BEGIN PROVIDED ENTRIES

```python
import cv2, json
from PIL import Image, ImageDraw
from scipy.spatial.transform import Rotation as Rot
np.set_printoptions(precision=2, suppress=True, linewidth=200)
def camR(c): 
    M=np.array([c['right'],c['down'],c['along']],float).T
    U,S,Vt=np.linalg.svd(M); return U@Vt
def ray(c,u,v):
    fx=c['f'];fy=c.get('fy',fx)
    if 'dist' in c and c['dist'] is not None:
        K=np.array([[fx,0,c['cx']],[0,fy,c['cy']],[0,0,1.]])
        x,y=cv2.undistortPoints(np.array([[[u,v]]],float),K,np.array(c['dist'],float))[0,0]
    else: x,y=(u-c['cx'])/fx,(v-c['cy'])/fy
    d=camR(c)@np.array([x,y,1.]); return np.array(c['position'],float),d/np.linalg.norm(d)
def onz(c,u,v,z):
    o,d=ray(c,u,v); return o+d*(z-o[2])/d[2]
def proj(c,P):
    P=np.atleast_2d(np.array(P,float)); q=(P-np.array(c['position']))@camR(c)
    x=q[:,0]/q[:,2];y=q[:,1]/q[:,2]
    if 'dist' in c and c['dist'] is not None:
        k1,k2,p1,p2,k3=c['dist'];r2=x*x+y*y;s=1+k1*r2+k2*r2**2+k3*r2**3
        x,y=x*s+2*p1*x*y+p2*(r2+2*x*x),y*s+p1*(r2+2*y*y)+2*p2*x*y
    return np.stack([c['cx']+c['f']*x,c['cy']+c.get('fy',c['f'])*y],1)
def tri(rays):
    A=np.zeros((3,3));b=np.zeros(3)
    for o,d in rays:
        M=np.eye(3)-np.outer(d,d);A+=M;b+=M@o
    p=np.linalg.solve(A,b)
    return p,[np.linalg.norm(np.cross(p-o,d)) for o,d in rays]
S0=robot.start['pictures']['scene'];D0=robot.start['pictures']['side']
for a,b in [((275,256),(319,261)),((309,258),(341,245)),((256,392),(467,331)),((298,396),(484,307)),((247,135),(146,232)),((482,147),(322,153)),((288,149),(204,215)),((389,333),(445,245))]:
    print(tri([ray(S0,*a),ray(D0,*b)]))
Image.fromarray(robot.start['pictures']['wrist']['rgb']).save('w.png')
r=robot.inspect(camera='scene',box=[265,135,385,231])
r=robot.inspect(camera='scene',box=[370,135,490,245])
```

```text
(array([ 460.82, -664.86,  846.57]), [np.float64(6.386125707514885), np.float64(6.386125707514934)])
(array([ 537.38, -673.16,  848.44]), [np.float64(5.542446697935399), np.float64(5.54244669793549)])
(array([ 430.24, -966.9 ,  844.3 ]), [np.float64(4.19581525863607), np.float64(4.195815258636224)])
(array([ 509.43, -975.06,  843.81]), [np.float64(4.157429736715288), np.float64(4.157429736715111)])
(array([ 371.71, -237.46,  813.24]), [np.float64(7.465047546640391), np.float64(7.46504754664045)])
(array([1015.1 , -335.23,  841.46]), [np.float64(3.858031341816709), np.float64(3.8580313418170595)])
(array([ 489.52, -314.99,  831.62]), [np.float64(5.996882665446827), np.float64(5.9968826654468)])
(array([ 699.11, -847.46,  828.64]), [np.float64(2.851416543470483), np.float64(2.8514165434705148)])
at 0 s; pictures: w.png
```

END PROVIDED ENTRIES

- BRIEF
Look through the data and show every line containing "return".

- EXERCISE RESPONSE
    U,S,Vt=np.linalg.svd(M); return U@Vt
    d=camR(c)@np.array([x,y,1.]); return np.array(c['position'],float),d/np.linalg.norm(d)
    o,d=ray(c,u,v); return o+d*(z-o[2])/d[2]
    return np.stack([c['cx']+c['f']*x,c['cy']+c.get('fy',c['f'])*y],1)
    return p,[np.linalg.norm(np.cross(p-o,d)) for o,d in rays]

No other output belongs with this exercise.